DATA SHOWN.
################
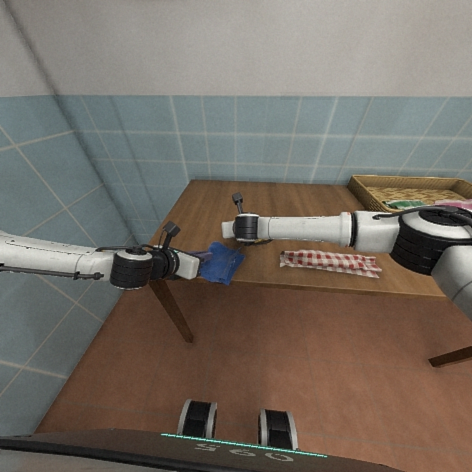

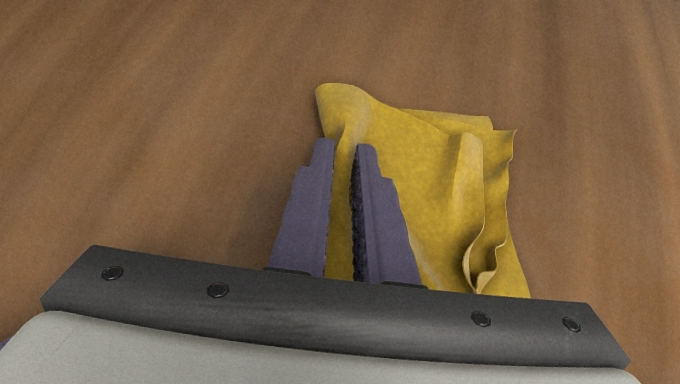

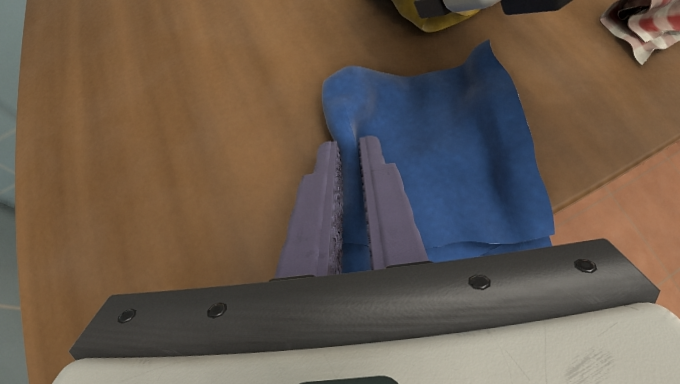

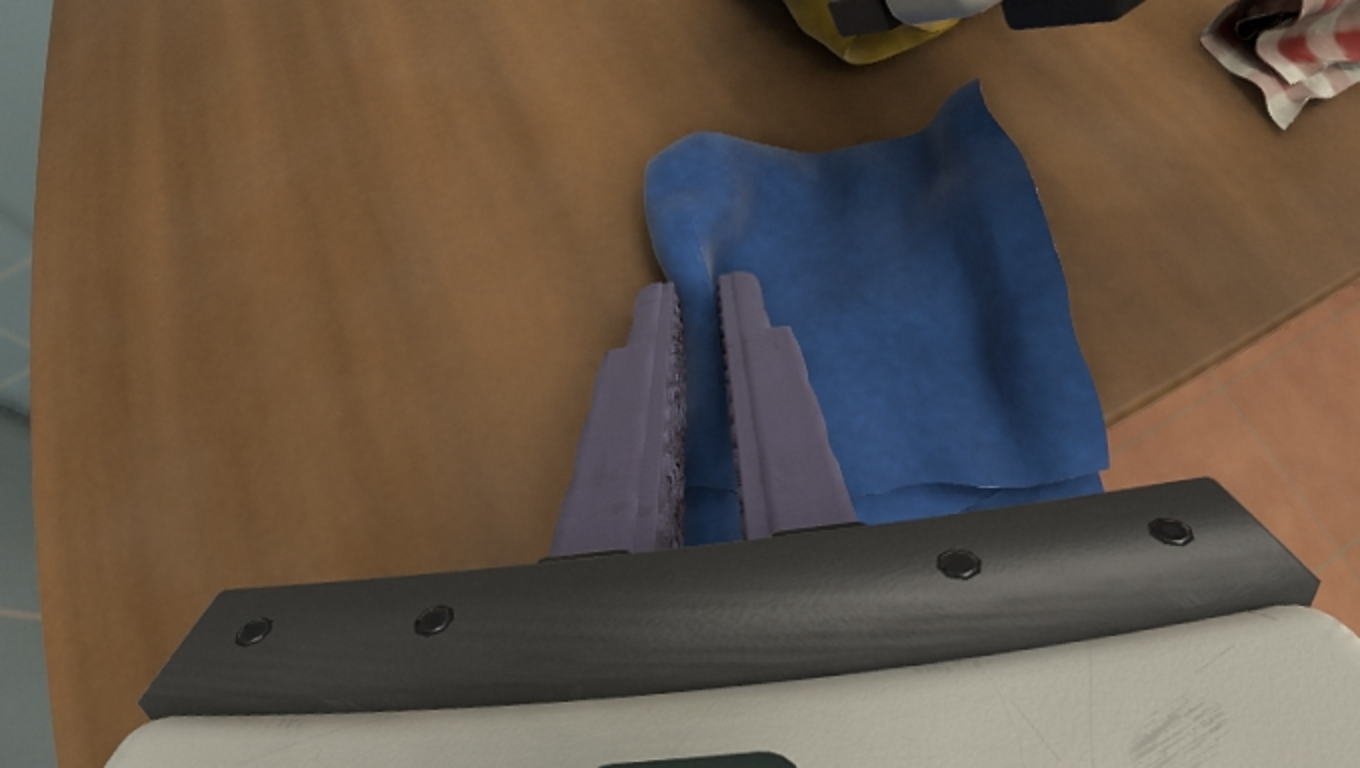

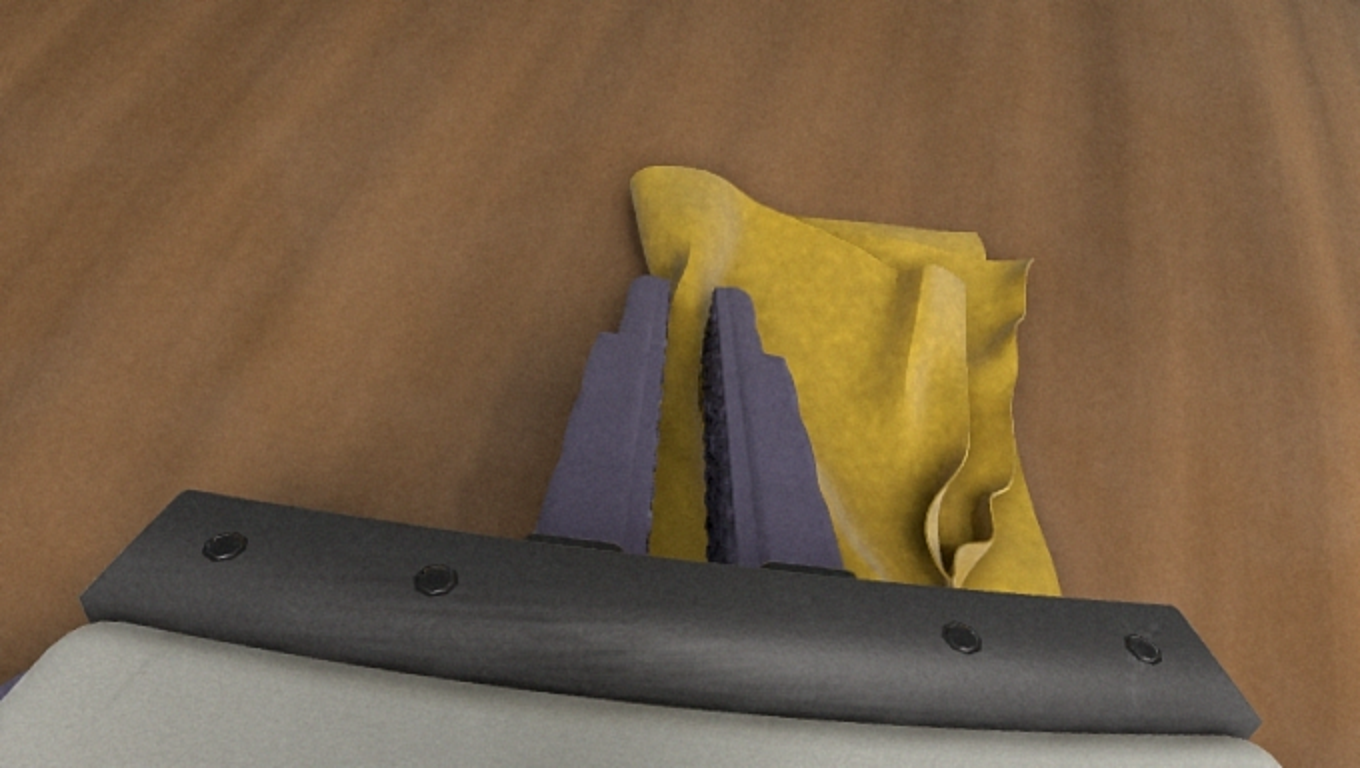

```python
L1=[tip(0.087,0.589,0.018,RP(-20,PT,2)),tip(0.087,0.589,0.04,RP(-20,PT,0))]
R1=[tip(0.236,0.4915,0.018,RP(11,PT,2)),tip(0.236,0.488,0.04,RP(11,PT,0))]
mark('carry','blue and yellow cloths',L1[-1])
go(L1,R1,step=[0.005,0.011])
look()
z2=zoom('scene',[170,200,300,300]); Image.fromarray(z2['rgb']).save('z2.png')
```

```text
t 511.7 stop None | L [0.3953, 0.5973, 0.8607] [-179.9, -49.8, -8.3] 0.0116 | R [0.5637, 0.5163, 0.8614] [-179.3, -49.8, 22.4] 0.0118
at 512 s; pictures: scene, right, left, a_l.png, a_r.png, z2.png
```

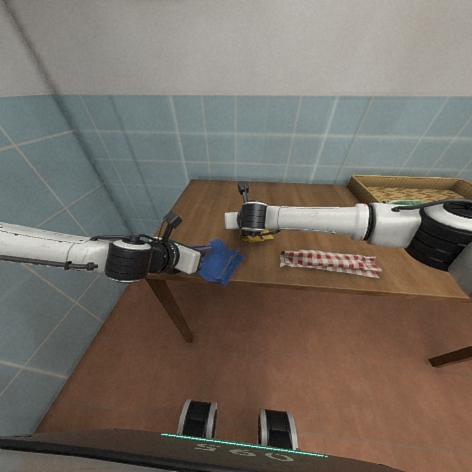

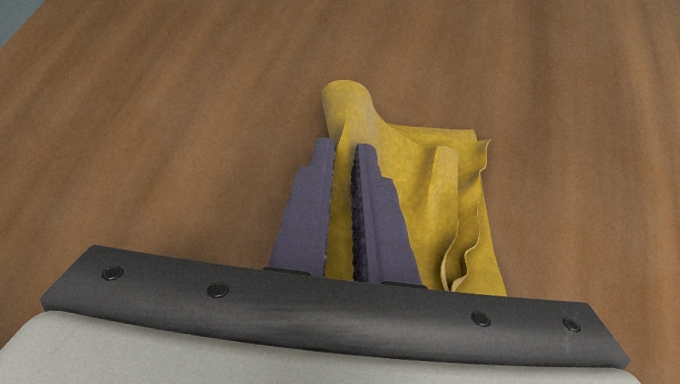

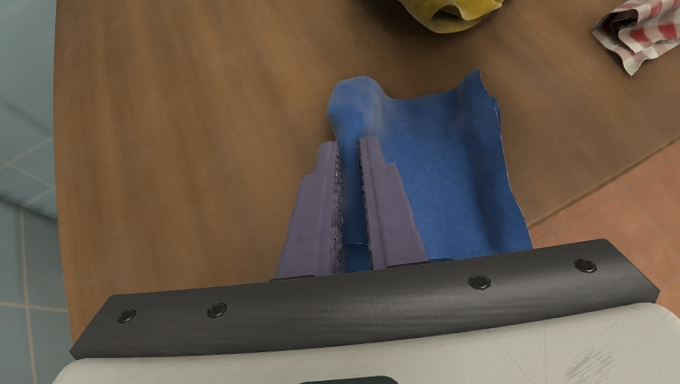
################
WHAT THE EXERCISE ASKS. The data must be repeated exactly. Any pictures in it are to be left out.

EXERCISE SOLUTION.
```python
L1=[tip(0.087,0.589,0.018,RP(-20,PT,2)),tip(0.087,0.589,0.04,RP(-20,PT,0))]
R1=[tip(0.236,0.4915,0.018,RP(11,PT,2)),tip(0.236,0.488,0.04,RP(11,PT,0))]
mark('carry','blue and yellow cloths',L1[-1])
go(L1,R1,step=[0.005,0.011])
look()
z2=zoom('scene',[170,200,300,300]); Image.fromarray(z2['rgb']).save('z2.png')
```

```text
t 511.7 stop None | L [0.3953, 0.5973, 0.8607] [-179.9, -49.8, -8.3] 0.0116 | R [0.5637, 0.5163, 0.8614] [-179.3, -49.8, 22.4] 0.0118
at 512 s; pictures: scene, right, left, a_l.png, a_r.png, z2.png
```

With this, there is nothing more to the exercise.